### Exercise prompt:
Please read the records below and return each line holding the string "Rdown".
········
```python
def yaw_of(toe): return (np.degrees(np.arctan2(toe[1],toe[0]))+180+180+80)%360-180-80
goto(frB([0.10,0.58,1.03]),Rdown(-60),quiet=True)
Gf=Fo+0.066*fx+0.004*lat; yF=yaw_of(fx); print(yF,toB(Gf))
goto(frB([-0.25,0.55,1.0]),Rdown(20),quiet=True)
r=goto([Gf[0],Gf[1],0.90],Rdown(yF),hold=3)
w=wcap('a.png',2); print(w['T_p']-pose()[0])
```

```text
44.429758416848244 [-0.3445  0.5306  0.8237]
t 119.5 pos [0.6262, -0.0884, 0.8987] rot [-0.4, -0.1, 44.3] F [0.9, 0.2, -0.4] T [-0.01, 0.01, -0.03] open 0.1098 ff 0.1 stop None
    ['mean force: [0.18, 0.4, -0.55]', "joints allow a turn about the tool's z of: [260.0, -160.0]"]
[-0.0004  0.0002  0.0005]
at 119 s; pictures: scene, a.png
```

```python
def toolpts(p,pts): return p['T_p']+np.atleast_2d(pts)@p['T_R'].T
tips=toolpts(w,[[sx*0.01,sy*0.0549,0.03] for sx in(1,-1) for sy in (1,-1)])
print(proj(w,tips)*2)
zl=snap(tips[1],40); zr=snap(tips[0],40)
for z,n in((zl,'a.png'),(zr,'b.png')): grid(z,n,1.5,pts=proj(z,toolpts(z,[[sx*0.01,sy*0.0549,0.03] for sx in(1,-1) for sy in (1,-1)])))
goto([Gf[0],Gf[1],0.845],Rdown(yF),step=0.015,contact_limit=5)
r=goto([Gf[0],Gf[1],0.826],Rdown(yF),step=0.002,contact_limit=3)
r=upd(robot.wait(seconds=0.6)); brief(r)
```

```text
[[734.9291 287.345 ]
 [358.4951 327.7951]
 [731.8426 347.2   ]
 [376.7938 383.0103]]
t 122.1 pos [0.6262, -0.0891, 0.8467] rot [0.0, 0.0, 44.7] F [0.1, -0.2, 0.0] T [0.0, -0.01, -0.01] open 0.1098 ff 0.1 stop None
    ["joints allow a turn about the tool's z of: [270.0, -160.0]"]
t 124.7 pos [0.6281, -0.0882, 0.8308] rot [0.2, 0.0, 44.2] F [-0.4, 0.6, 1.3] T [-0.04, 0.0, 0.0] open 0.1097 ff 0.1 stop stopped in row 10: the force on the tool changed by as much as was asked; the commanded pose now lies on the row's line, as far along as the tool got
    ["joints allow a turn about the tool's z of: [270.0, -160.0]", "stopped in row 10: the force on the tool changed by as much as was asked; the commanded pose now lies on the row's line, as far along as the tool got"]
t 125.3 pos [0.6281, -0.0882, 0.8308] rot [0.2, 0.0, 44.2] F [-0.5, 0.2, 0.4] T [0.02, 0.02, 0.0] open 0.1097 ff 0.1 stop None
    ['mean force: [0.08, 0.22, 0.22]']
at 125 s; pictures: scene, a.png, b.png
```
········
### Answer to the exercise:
goto(frB([0.10,0.58,1.03]),Rdown(-60),quiet=True)
goto(frB([-0.25,0.55,1.0]),Rdown(20),quiet=True)
r=goto([Gf[0],Gf[1],0.90],Rdown(yF),hold=3)
goto([Gf[0],Gf[1],0.845],Rdown(yF),step=0.015,contact_limit=5)
r=goto([Gf[0],Gf[1],0.826],Rdown(yF),step=0.002,contact_limit=3)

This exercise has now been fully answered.